In un precedente post (per i commenti al quale ringrazio tutti coloro che hanno espresso la loro opinione), ho già ricordato i vantaggi che esprimersi per asserzioni offre a tutti coloro il cui obbiettivo è produrre consenso (non solo i politici: pensate p.e. ai pubblicitari). Le asserzioni sono comunicazione allo stato puro; schematiche, dirette, danno per scontata la verità dei contenuti che trasmettono, si rivolgono molto di più alla sfera emotiva che a quella razionale dell’ascoltatore: e catturano l’attenzione, creano un “noi” che si oppone a un “loro” e dunque indicano una missione e offrono un’identità. E’ una tecnica comunicativa che ha una lunga e gloriosa storia: per citare solo due esempi ben noti, fu usata anche da Pericle in Atene, nel V secolo a.C. e da Cicerone a Roma nel I° secolo a. C.
Ai giorni nostri dilaga e invade tutti gli spazi comunicativi, non solo quelli pubblici tradizionalmente ad essa riservati: p.es. la formula dell’enunciato cui non segue una spiegazione, perché si ritiene che il senso dell’enunciato sia autoevidente, è ormai frequente nei testi scolastici, specie quelli per le scuole medie inferiori. Possiamo fare diverse ipotesi per spiegare questo fenomeno così generale.

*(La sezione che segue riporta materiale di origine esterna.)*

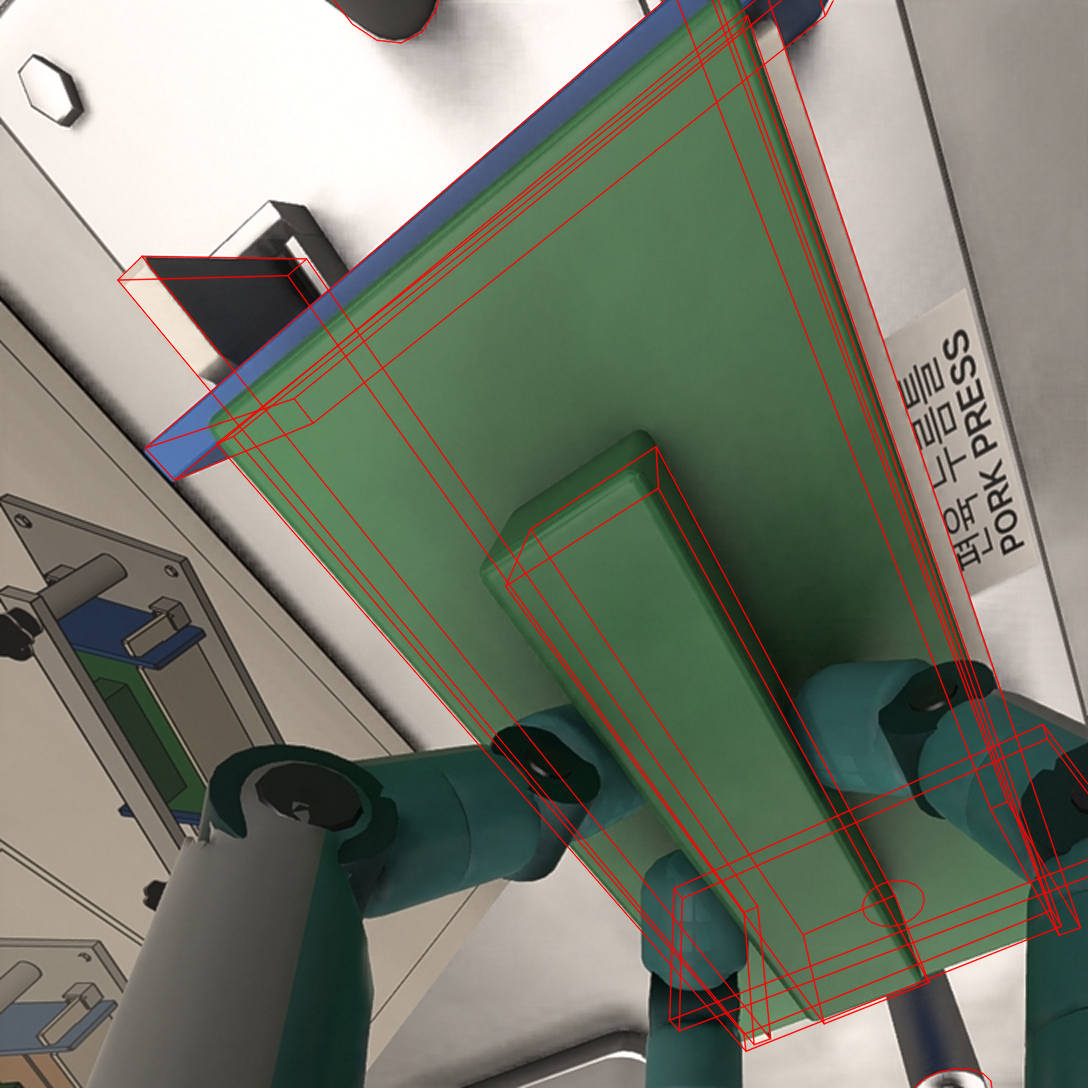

In una società di massa capitalista, dove la mobilità ha investito tutti le classi sociali spesso obbligandole a convivere a distanza ravvicinata, e la velocità è una virtù perché time is money , uno stile comunicativo essenziale, diretto, elementare è indispensabile.
In Italia lo abbiamo importato dagli Usa, spesso come traduzione di formule dall’angloamericano, idioma che storicamente si è venuto formando/semplificando rispetto all’inglese british per permettere agli immigrati italiani di comunicare con i tedeschi, ai greci con gli irlandesi, ai pakistani con i cinesi e via mescolando. Un esempio è l’espressione okay, di cui nessuno saprebbe più dire da quali vocaboli originari deriva: ma l’uso è universale e il significato, estremamente generico, è quello di una positività che può riguardare qualunque cosa. Il lavoro che faccio, l’uomo che ho sposato, il mio rapporto con il capo, il taglio di capelli che mi fa il parrucchiere Antonio, il modo in cui servono l’aperitivo nel bar all’angolo, il vino rosso con gli arrosti, l’insegnante di mio figlio e il Presidente degli Usa. Magari pure papa Francesco.

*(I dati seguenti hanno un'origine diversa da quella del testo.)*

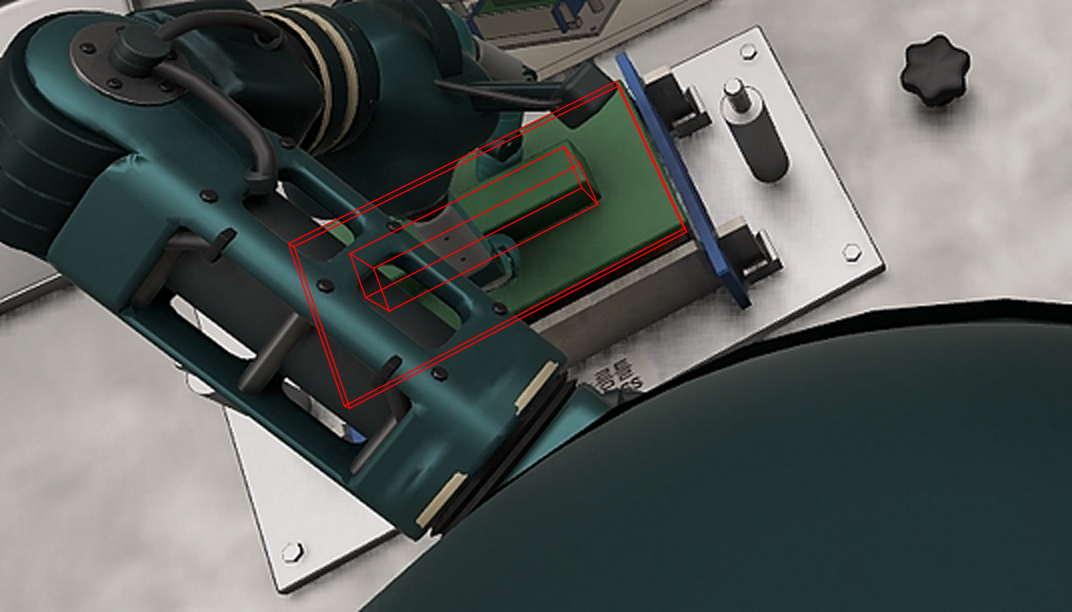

Dunque l’assertività avrebbe conquistato tanto spazio perché non è solo efficace per persuadere, ma è funzionale per comunicare nelle società complesse. Tanto più, poi, quando la comunicazione è diventata a distanza, prima con il telegrafo e il telefono, nell’uso dei quali davvero time is money; e poi radio, cinema, televisione e la rete, tutti mezzi che impongono la concisione, fino a quella estrema dei 140 caratteri, non solo perché gli spazi- tempi costano, ma perché strutturalmente questi mezzi di comunicazione funzionano solo se il messaggio è breve e diretto.
Semplificando molto, possiamo ricostruire così le ragioni che hanno decretato il trionfo dell’asserzione e l’adattamento e l’assuefazione di noi tutti a questo stile comunicativo. Per il bene o per il male?

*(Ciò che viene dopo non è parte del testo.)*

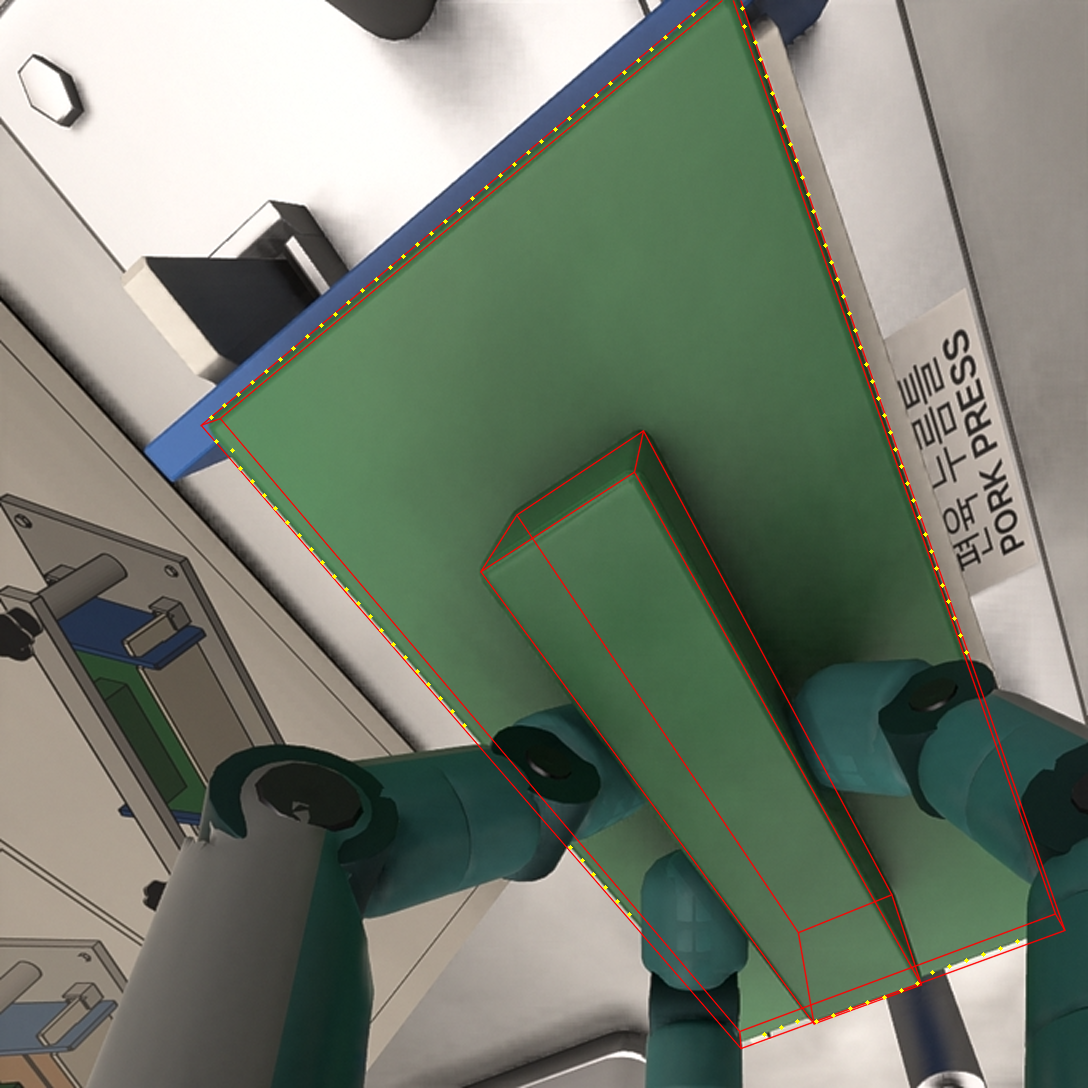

Personalmente, per età, per formazione, per lavoro, per abitudine, ovviamente preferisco di gran lunga l’argomentazione; oserei aggiungere perché nell’impegno ad argomentare i propri enunciati, vedo anche un’implicazione morale. Ma non voglio e non posso affermare che l’argomentazione sia di per sé, sempre e dovunque, uno stile comunicativo superiore a quello basato sull’asserzione.
E tuttavia….L’argomentazione per persuadere deve essere logica e conseguenziale, deve svolgere i propri argomenti e mostrarne la validità, deve e può ‘confessare’ i propri fini. Induce a riflettere, a sviluppare la logica discorsiva, ad ascoltare gli argomenti dell’interlocutore, se non altro per ribattere ad essi in maniera pertinente. O per accettare consapevolmente di farli propri. Insomma, per argomentare bisogna ragionare.
Proprio per questo obbligo a ragionare l’argomentazione mi piace…peccato che è proprio fuori moda, è una cosa da gufi.